Utah State University-Moab is turning to local officials for help in bringing its vision of a new campus to life.
With at least two years to go before the university is expected to break ground on the first phase of its 40-acre development, USU-Moab Dean Steve Hawks is asking the city and county councils to set up a campus funding task force.
According to Hawks, the task force could come up with local funding mechanisms and revenue streams that might be available. The university could then bond locally against that money for portions of the funds it needs to build the campus, which would be developed in phases as additional funding becomes available.
The City of Moab previously created a USU-Moab set-aside fund that now totals $375,000, while Grand County launched its own fund with an initial commitment of $75,000. As the county reviews plans to make an additional pledge of $150,000 in 2016, Hawks is asking both entities to take another step forward and make a firmer commitment of funding for the school.
Moab Mayor Dave Sakrison wonders how the city could create the kind of bonding mechanism that Hawks envisions.
“I’m curious (about) being able to bond,” Sakrison said. “I don’t know how you would do that.”
According to a letter from USU President Stan Albrecht, a similar bonding strategy accelerated the development of USU’s regional campus in Brigham City.

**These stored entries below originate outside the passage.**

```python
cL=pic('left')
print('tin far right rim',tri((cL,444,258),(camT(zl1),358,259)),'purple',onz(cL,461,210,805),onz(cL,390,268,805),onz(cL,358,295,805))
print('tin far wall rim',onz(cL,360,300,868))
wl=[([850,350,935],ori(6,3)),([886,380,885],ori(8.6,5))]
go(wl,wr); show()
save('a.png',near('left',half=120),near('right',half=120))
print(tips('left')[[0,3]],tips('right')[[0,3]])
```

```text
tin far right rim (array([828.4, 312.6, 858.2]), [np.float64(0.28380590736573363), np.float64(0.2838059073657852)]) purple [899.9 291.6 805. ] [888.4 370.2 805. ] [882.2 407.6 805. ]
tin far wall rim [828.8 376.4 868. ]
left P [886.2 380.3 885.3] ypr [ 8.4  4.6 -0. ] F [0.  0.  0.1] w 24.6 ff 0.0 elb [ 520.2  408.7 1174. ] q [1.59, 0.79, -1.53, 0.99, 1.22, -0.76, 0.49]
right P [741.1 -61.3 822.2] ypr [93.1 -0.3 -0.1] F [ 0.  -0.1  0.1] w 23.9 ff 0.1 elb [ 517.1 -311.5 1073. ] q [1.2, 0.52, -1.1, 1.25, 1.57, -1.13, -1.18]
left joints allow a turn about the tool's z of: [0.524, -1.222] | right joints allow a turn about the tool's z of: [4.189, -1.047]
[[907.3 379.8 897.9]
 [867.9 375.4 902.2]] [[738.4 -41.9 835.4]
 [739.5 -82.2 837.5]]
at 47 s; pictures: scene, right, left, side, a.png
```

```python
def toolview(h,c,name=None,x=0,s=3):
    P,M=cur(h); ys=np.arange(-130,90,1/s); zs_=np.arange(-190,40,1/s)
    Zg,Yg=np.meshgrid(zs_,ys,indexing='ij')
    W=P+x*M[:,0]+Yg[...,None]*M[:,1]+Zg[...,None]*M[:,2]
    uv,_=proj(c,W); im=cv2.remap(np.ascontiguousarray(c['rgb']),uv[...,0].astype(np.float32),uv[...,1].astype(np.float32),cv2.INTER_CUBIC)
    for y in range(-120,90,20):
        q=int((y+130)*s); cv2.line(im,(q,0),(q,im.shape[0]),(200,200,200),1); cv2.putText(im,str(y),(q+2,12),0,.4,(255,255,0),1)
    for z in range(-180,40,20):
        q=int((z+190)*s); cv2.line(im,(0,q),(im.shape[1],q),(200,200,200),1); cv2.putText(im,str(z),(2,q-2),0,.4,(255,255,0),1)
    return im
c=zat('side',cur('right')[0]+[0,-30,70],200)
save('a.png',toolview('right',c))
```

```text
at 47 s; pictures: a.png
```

That campus – and a similar one in Tooele that received substantial community-level support – are now getting ready to celebrate their grand openings in the coming weeks.
“We’re the only one that doesn’t have a brand-new building or campus, but that is very much our agenda,” Hawks said.
Albrecht has said he considers Moab to be the next regional campus facility on the university’s construction wish list, and Hawks said the school will continue to work with private donors and state lawmakers to fill in whatever funding gaps remain.
“This isn’t just a local person’s random idea; this is something that has the full backing and support at the highest levels of USU administration,” he said.
There are two pieces to the university’s funding puzzle, starting with its needs for new infrastructure in a currently undeveloped area on the west side of the U.S. Highway 191-Mill Creek Drive intersection.
“It’s going to be a significant amount of money,” Hawks said.
Right now, the university is in the process of retaining an engineering firm to complete a detailed study of those potential costs, which include expenses for new roads, as well as water, sewer, power, gas and fiber optic lines.
The city has already raised funds to redo the intersection; Hawks is hoping that the project could potentially include an underpass for bicyclists and pedestrians, as well as traffic signals.
“It would be ideal at the same time that that’s happening, if we could make it a four-way intersection, possibly signalized,” he said.
University officials are preparing to seek federal funding for some of the area’s infrastructure needs, and they plan to reach out to Utah’s Permanent Community Impact Fund Board (CIB) for financial help next May.
Sakrison said he hopes the engineering firm’s estimates are dead-on and readily available in the near future.
“We’ve got to have good numbers if we’re going to go to the community impact board,” Sakrison said. “If we get those numbers quick enough, we should be able to catch the legislature.”
Hawks and others recently had the opportunity to make the university’s case for more state funding when Utah lawmakers came through Moab in September, and he believes they’re aware of its needs.
“We beat the drum pretty loud when we had access to the state legislative tour a couple of months ago about state support for that infrastructure piece,” he said.
As for the city’s role in infrastructure-related development, Moab City Manager Rebecca Davidson has committed about $6,000 to study the issue.
“We’re working to really understand the infrastructure,” she said.
Davidson said she believes the city’s partnership with the university can ultimately be beneficial to the community as a whole.
“It makes sense to be partners in this, in some ways,” she said. “The question is, what makes the most sense right now?”
Apart from the infrastructure-related costs, Hawks estimates that the university will need about $8 million to develop the first phase of the campus, which could come from a variety of local, state and private sources.
“If we could bond for $4 million as a community, then that’s halfway there,” Hawks said. “And then we could go aggressively after legislative funding and private donor funding.”
University dean asks city, county to form funding task force
We’re the only one that doesn’t have a brand-new building or campus, but that is very much our agenda.